Los que tuvimos un hermano estudiando en Granada allá por la década de los sesenta y los setenta sabemos bien lo que era la carretera del Ricaveral. Era el camino más corto, el más directo, pero en muchos tramos representaba una tortura debido a los 15 kilómetros de carretera infernal, con innumerables vueltas y revueltas que convertían el coche en un barco en manos de las olas en un día de temporal. Una curva a la derecha, y después otra a la izquierda, y el coche que se doblaba y los que íbamos dentro rezábamos para que el mal trago pasara cuanto antes. Para muchos de nosotros, el Ricaveral vino a ser el fantasma de nuestra infancia, un temor que nos metía el miedo en el cuerpo nada más escuchar su nombre, o cuando estando a punto de entrar en sus curvas nuestros padres nos advertían: “que vamos a llegar al Ricaveral’.
Llegábamos a la temida carretera con la excitación del viaje metida en el estómago, y salíamos de ella con el desayuno en la boca. Las farmacias de entonces hicieron un buen negocio con las pastillas del mareo, que eran imprescindibles para cruzar aquel pasaje infernal.
En 1967 trataron de humanizar aquel tramo que parecía sacado de una pesadilla y plantaron pinos por las laderas y los llanos, pero la repoblación forestal, que fue un éxito, no suavizó ni una sola de las curvas y el Ricaveral siguió siendo tan angustioso aunque con mejores vistas.
Para ir a Granada no teníamos otra alternativa que pasar por allí, porque el camino por Motril era más largo y tenía tantas curvas o más que el sufrido Ricaveral. Si el trayecto se hacía insoportable, que era casi siempre, lo habitual era hacer una parada para estirar las piernas. Allí, perdidos en medio de los cerros, con la silueta tenebrosa de aquella pista amenazando nuestro viaje, aprovechábamos el descanso para bajarnos los pantalones y aliviar la carga de la vejiga y para echarnos algo al estómago que se nos había quedado aletargado de tanto baile. Como el viaje se nos hacía tan largo, entre tres y cuatro horas, nuestras madres echaban siempre una cesta con comida; después, cuando veníamos de vuelta, la merienda la festejábamos con el pan de Guadix que era obligatorio.

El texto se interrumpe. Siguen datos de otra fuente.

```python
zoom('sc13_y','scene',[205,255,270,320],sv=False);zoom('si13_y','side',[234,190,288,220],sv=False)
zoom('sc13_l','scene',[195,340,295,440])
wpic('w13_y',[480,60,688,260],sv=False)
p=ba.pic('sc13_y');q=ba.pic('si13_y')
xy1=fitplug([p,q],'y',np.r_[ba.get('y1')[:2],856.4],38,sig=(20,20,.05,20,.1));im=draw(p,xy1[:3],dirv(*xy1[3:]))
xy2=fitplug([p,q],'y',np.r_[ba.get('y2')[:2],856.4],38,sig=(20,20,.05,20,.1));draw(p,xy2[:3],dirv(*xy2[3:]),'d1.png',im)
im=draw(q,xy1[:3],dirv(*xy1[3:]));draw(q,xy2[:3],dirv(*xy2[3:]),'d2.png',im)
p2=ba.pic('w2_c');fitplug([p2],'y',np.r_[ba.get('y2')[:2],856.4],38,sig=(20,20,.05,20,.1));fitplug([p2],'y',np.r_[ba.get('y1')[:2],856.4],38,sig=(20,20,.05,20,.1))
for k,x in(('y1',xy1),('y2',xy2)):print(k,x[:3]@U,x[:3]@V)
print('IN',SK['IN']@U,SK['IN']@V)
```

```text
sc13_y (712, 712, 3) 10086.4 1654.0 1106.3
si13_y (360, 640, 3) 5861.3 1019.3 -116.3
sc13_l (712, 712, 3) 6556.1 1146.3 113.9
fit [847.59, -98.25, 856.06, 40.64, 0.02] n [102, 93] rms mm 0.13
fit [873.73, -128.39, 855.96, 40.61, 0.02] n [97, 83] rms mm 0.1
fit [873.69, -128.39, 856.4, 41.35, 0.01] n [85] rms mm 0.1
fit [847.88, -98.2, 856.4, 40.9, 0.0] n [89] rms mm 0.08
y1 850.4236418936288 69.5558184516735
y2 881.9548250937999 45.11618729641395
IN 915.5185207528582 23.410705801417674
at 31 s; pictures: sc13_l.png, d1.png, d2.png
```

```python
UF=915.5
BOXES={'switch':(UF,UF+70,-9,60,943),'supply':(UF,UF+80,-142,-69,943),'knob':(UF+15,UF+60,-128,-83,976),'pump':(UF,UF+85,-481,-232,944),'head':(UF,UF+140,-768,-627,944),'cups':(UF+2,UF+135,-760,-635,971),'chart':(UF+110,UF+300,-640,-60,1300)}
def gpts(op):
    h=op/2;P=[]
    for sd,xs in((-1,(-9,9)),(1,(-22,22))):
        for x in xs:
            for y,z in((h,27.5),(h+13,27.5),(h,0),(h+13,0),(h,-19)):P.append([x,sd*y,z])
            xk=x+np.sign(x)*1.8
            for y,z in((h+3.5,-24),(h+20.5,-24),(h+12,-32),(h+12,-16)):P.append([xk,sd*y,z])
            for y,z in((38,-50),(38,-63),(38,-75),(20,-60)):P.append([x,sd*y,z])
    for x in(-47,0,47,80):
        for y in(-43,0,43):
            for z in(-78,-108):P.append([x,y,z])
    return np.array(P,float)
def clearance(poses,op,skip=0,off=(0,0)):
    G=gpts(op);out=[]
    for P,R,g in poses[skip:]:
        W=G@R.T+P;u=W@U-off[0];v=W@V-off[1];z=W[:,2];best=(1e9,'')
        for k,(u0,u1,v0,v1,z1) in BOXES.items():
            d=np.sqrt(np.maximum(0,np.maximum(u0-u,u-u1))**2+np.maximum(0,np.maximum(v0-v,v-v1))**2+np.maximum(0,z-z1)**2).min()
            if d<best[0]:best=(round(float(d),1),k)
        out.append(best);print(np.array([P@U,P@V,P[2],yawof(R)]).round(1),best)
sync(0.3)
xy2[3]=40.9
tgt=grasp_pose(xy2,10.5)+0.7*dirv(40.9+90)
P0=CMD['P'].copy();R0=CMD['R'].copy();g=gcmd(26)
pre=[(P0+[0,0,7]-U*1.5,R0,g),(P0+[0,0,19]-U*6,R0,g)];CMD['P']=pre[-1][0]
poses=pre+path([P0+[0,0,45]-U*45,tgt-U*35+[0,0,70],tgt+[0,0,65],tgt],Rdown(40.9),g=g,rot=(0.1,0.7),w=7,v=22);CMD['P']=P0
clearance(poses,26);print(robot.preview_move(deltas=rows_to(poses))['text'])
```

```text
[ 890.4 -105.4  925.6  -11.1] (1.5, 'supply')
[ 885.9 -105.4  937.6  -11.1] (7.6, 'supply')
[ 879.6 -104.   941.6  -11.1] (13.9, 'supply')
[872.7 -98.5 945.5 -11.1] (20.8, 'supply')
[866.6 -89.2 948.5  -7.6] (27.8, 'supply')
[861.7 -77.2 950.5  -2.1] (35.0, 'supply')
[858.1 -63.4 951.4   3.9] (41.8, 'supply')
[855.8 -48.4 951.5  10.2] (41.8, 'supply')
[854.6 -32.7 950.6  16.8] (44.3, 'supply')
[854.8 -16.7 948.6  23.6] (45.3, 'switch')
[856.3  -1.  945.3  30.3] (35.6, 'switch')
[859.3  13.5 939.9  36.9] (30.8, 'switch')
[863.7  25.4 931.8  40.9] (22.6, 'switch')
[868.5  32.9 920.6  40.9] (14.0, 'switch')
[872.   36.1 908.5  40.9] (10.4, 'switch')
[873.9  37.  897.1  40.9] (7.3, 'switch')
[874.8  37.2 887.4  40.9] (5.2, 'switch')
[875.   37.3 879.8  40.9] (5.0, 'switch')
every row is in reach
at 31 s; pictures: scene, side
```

A primera hora de la mañana, en aquellos domingos de los últimos años sesenta, el Ricaveral nos parecía una carretera fantasma por la que apenas te cruzabas con dos o tres coches en todo el viaje. Cuántas veces llegamos a pensar, cuando el coche se empezaba a doblar en una curva, que allí ya no había sitio para otro vehículo y que si tuviéramos la mala suerte de cruzarnos con uno en medio de la curva el golpe estaba asegurado.
Más arriesgado que ir en coche era coger el autobús que iba a Granada, el único medio de transporte público en el verano de 1974. Ese mes de agosto, la compañía Renfe adoptó la decisión de suspender el servicio ferroviario con la capital vecina y puso autocares para sustituir a los trenes. Estuvimos dos meses sin tren, dos meses en los que todos tuvimos que sufrir el Ricaveral.